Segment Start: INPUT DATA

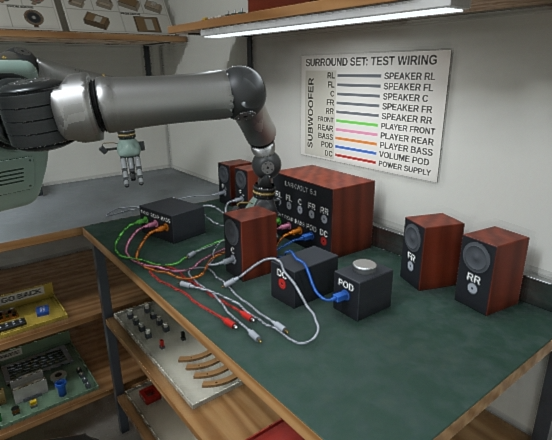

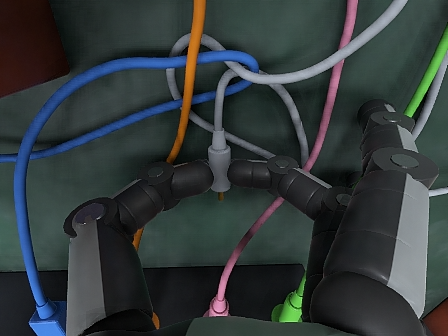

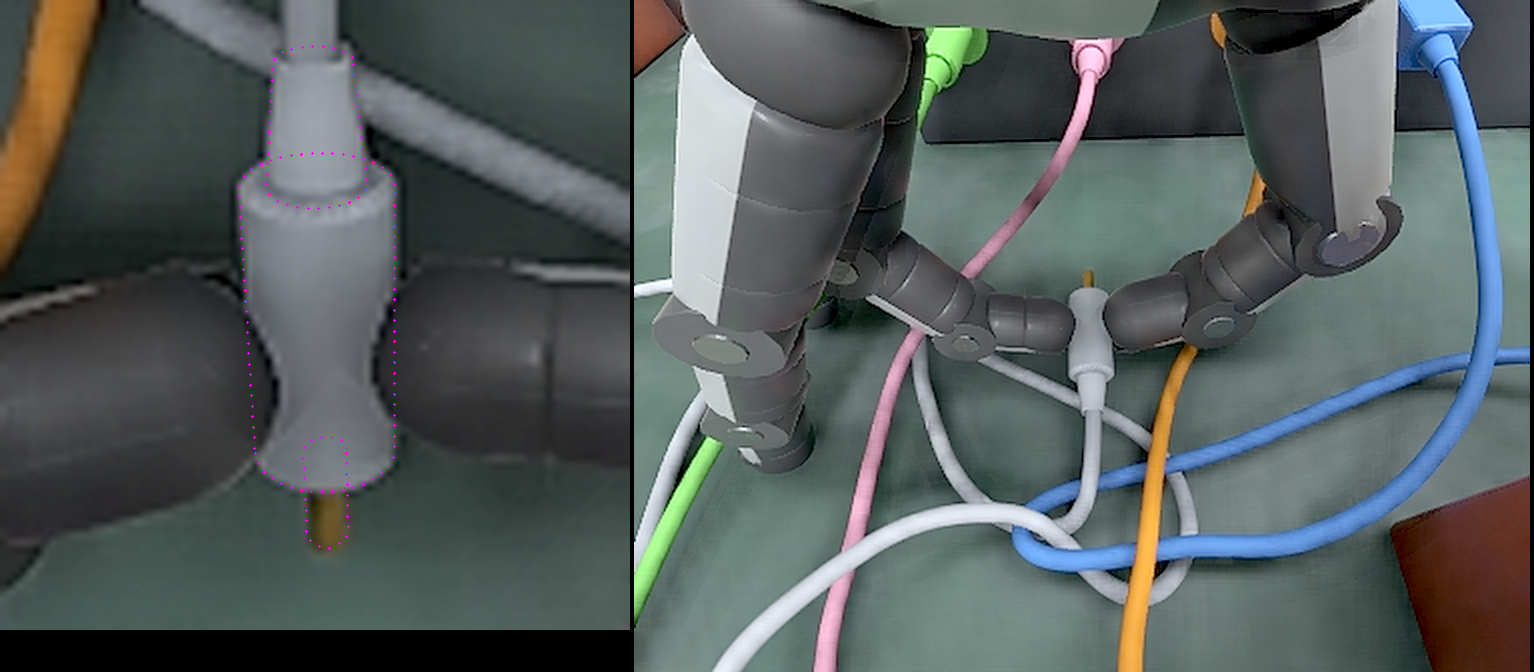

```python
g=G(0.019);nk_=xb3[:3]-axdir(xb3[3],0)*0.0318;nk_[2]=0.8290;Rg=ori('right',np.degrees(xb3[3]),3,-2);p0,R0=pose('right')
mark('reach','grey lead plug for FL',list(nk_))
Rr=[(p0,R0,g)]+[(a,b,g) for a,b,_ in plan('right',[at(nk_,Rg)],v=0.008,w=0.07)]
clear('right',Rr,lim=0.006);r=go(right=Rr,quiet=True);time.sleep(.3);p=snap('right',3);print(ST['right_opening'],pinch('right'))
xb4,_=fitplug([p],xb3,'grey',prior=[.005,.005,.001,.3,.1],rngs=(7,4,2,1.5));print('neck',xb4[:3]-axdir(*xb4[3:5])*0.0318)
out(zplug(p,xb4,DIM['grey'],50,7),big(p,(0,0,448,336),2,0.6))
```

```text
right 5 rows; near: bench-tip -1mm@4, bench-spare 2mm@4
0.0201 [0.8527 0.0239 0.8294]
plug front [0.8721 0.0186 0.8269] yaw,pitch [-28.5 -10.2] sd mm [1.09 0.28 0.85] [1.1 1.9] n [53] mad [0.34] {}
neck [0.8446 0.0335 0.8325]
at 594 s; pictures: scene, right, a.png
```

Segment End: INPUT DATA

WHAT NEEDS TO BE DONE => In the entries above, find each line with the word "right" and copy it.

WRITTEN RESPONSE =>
g=G(0.019);nk_=xb3[:3]-axdir(xb3[3],0)*0.0318;nk_[2]=0.8290;Rg=ori('right',np.degrees(xb3[3]),3,-2);p0,R0=pose('right')
Rr=[(p0,R0,g)]+[(a,b,g) for a,b,_ in plan('right',[at(nk_,Rg)],v=0.008,w=0.07)]
clear('right',Rr,lim=0.006);r=go(right=Rr,quiet=True);time.sleep(.3);p=snap('right',3);print(ST['right_opening'],pinch('right'))
right 5 rows; near: bench-tip -1mm@4, bench-spare 2mm@4
at 594 s; pictures: scene, right, a.png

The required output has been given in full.